While it as Miller’s bullet that is believed to be the bullet that killed Lopez Galvan, whether or not Miller is guilty of murder depends on the intent of his bullet, said Jamison.

“If he (Miller) intended to murder Mr. Mays then the intent follows the bullet and he’s guilty of murder,” Jamison said. “If he intended to defend himself against Mr. Mays, then the intent also follows the bullet and he can raise the self-defense claim.”

Dawn Parson, who worked for the Jackson County Prosecuting Attorney's Office for more than 20 years, agrees there are elements of self-defense in both instances.

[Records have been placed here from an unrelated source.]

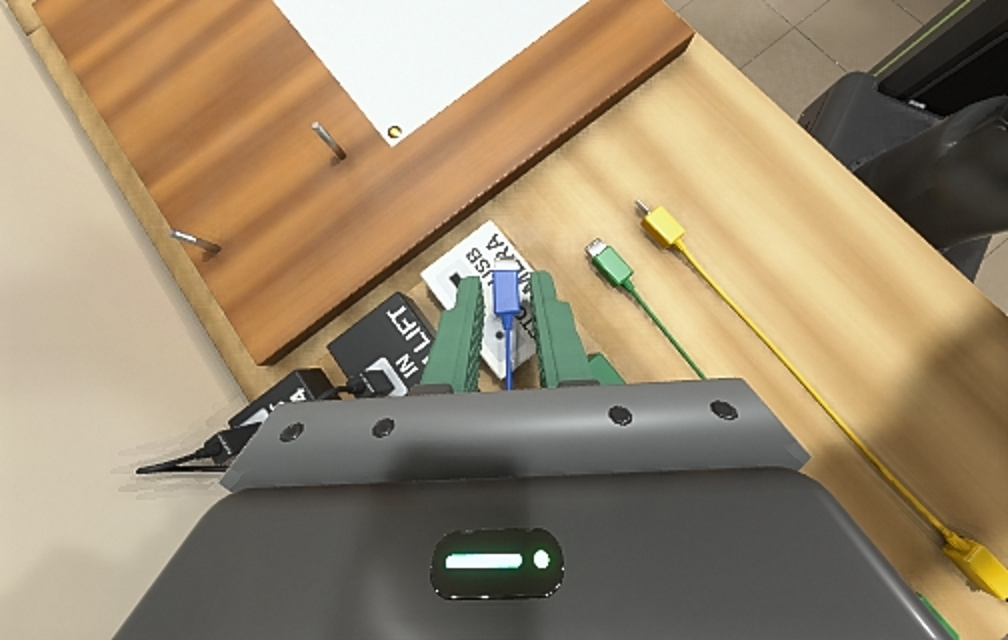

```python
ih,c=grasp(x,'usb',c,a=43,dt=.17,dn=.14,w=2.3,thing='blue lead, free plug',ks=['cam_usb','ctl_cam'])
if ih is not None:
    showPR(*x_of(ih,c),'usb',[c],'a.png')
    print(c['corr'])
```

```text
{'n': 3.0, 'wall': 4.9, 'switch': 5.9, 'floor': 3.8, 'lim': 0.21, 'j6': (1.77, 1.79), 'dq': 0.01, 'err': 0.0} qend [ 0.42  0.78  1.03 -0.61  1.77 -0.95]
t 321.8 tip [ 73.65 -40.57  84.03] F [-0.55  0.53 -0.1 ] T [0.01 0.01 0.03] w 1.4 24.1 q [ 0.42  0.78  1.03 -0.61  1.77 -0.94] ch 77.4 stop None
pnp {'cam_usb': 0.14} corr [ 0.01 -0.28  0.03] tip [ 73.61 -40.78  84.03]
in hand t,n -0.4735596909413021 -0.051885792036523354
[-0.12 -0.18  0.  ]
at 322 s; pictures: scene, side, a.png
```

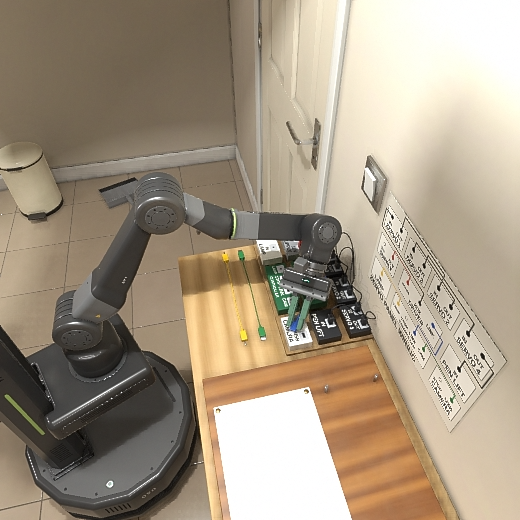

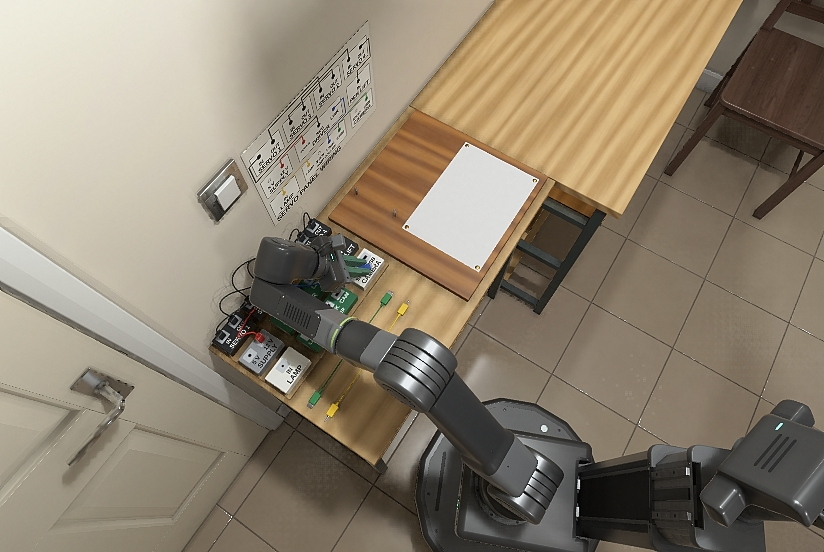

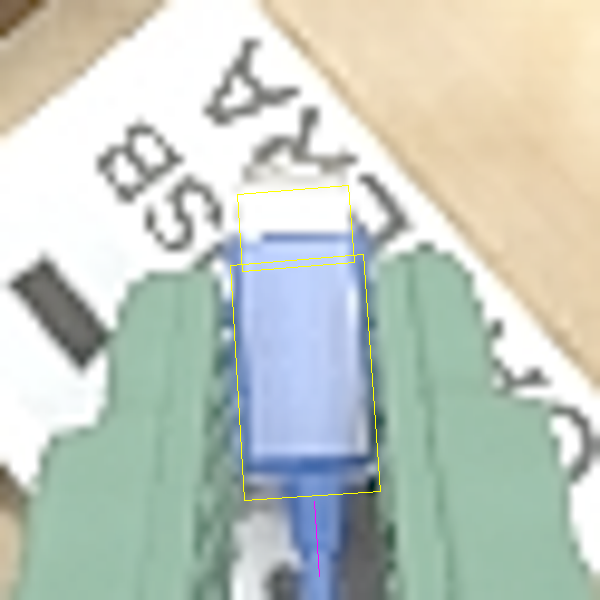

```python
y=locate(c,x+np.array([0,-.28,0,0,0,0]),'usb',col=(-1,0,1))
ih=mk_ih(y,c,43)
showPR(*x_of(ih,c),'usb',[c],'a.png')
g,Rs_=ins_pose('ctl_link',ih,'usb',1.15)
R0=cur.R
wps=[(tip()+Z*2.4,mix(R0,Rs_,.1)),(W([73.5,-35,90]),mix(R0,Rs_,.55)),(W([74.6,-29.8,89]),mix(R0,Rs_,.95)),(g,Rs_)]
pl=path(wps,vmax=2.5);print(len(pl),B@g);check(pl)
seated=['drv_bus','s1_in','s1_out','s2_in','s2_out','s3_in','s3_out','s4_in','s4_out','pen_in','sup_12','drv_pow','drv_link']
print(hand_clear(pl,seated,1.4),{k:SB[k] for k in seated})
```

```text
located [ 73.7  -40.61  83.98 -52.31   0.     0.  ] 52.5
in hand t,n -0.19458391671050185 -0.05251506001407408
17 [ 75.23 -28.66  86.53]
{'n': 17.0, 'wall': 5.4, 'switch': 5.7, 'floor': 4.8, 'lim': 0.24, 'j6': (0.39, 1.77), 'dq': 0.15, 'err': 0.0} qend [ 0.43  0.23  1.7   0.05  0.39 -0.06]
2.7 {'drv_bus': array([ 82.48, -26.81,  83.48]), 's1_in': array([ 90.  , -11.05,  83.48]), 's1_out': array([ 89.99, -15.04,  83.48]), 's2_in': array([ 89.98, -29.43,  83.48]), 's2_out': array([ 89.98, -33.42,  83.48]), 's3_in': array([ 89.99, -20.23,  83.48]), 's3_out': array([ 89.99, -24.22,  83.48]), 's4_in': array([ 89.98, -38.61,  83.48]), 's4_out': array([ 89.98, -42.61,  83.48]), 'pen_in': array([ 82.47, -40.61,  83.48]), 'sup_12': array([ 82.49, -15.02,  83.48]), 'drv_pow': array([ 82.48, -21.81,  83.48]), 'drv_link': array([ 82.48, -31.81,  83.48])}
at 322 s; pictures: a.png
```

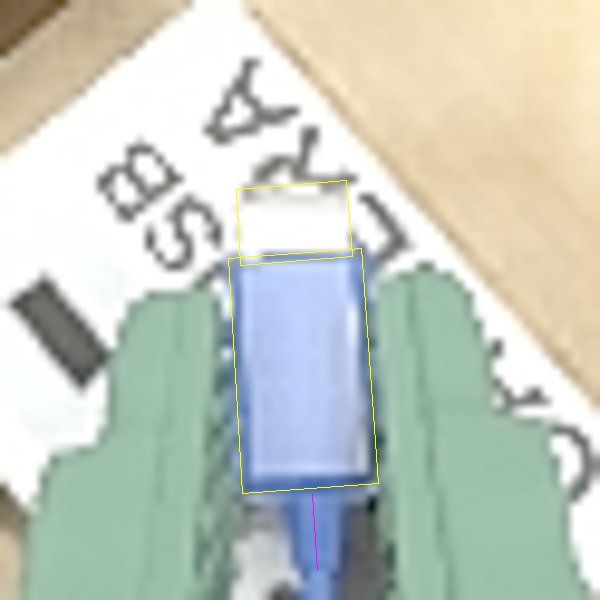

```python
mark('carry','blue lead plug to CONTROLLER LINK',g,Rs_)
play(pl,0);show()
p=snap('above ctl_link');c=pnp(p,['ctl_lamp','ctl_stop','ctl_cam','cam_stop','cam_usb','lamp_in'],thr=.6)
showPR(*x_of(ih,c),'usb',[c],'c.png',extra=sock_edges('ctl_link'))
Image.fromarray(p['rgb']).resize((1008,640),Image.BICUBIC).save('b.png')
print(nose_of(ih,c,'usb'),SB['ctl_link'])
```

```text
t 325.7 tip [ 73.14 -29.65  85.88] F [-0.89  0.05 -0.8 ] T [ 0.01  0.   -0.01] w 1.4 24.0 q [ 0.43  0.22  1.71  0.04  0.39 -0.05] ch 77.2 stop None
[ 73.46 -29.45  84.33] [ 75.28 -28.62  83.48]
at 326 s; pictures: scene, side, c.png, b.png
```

“Whether it works or not and if it’s successful, yes it is a complete defense and they would walk out the door,” Parson said.

Jamison said the suspects made a mistake by speaking with police without an attorney.

“These guys talked themselves into jail,” Jamison said.

However, the prosecution could face a hurdle with their witness statements since the statements were taken while Mays and Miller were being treated in the hospital, said Jamison.

The family of Lyndell Mays told the Kansas City Star Mays was on opioids at the time of his interview with police.

The family claims Mays was defending himself during the shooting

“If they were on drugs when they gave these statements, I would impeach the validity of the statements,” Jamison said, “It is the definition of unreliable testimony.”

Still, Jamison argues at this point, the case is in favor of the prosecutor.

Based on the probable cause statements, Jamison said a series of stupid decisions were made, which are hard to defend.

“Given the emotions around this, this is gonna be a tough case (for a defense),” Jamison said. “These people were involved in a gun fight on a city street — a person was killed. They’re all in deep, deep trouble.”